嗯?原身已经社恐到隔着几个山头都要避开师兄师姐的程度吗?
“还好,有事想拜托掌门师兄。”曲冰可不希望景广云问她这几十年做了什么,“我想为上清门年轻一辈弟子授课。”
景广云显然没想到,曲冰拜托的竟然是这样一件事,他一双柳叶眼里水光闪闪,几次欲言又止,最终有些踟蹰地开口:“小师妹,你……准备好了?”
曲冰点头确认,备课的话,毕竟是辅导过弟弟学习的人,想来问题不大。
“小,小师妹不怕么?”弓奇铜铃眼圆睁,似是听到了什么匪夷所思的话。他天生口吃,为着这缘故,平日里不怎么愿意开口。原身是个冷清至极的性子,人前甚少说话,在弓奇看来,便跟他是一路人。这样的小师妹,如何能去给那些年轻崽子授课?
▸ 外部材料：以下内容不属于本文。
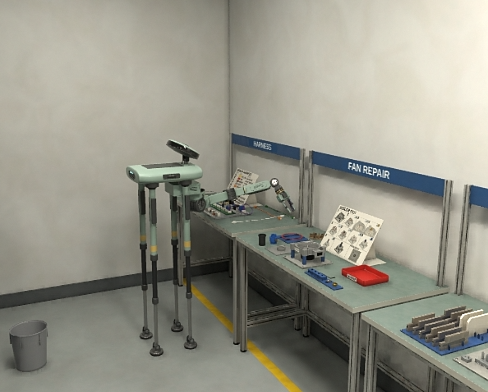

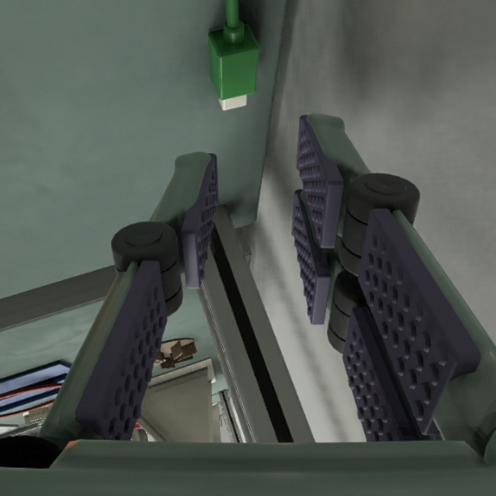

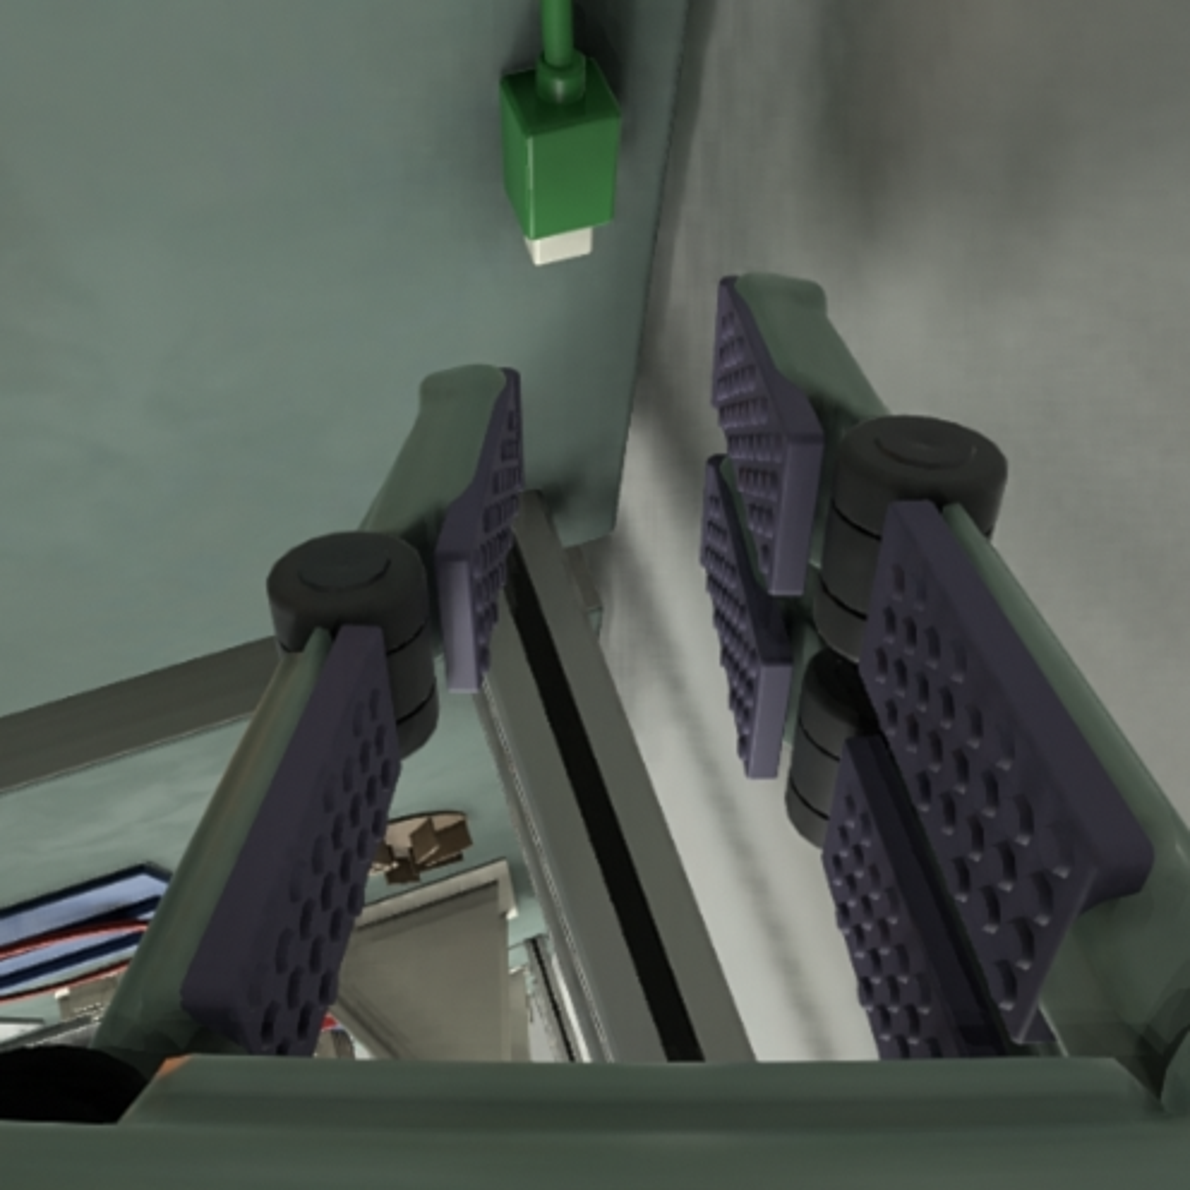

“师妹这么多年深居简出,想见她一面都难。如今有心为门派做点事,你们俩可千万不能泼人家冷水。”姜元铃一双含情眼从景广云和弓奇身上飞过,最后不忘百转千回地钩上曲冰一眼。
“我,我没有……”弓奇急得直冒汗。他只是担心师妹不适应,绝不是想泼冷水。
“就按小师妹的意思。”
曲冰没想到景广云答应得如此之快,正想道谢,一道阴影倾过来。
弓奇憋得方脸紫红,“小,小师妹,可,可要师兄帮忙?”
曲冰怔了怔,尔后嘴角微微上扬,“暂时没有,有需要的话一定知会师兄。”
弓奇瞬间眼尾耷拉下来,模样像极了委屈的藏獒。
景广云和姜元铃留意到曲冰那一抹转瞬即逝的笑容,一时间双双有些失神。印象中,小师妹可从来没有笑过。
“对了,我刚听到师兄师姐在谈论流塘村异象?”
“没错,流塘村一夜之间,所有村民莫名消失,官府查不出个所以然,怀疑有妖魔作乱,于是辗转托上清门出马。”景广云点头。
“师兄师姐可有定下谁去查流塘村之事?”
曲冰问出这个问题前已知,彻查流塘村,会落在男女主头上。
“交给许方泽和元铃新收的弟子,一个叫颜语的孩子。”说到这里,景广云似乎想到什么,有些忐忑地去瞧曲冰的表情。
曲冰浑然未觉,“如此,还想求掌门师兄允许我带座下弟子连沉,同去流塘村调查此事。”
姜元铃一边嘴角微微上扬,手指缠绕长发,语调既柔且媚,“师妹为何想去流塘村?”
“欲培养徒儿,带他下山历练。”
景广云、姜元铃、弓奇脸上浮上奇怪的表情,许久,景广云出声:“那就有劳师妹了。”
曲冰又问明白出发前往流塘村的时间,这便告辞。说得越多,越容易露馅。今日目标已经达成,三十六计走为上计。
随着曲冰的白色身影消失在天际,弓奇喃喃自语:“小,小师妹她,好像走出来了?”
姜元铃眼尾上挑,“刚才广云提到萧行师兄的弟子许方泽,她也没什么反应。”
“我,我想凌师兄了。”
弓奇的话让景广云和姜元铃陷入沉默。是啊,那样一个如阳光般热烈的人,谁不想呢?
“当初凌师兄仙逝,只来得及护下尸身。小师妹出关后得知消息,伤恸之下险些走火入魔,尔后更是足足守在师兄尸身旁十年。后知后觉如我们,才知她用情至此……”
景广云抬眸扫了眼姜元铃,见她垂眸没什么反应,接着说:“凌师兄仙逝已近百年,我们见到小师妹的次数一个巴掌数得出来。她若真能走出来,再好不过。希望此番前往流塘村,一切顺遂。”
“要,要不要我,我陪她去趟流塘村?”
景广云瞥了眼弓奇,嘴角含笑,“担心小师妹?”
弓奇猛汉点头。
“别忘了,凌师兄曾说过,曲师妹天赋在他之上。哪怕这些年醉心医理,她依然是当之无愧的——六界第一乐修!”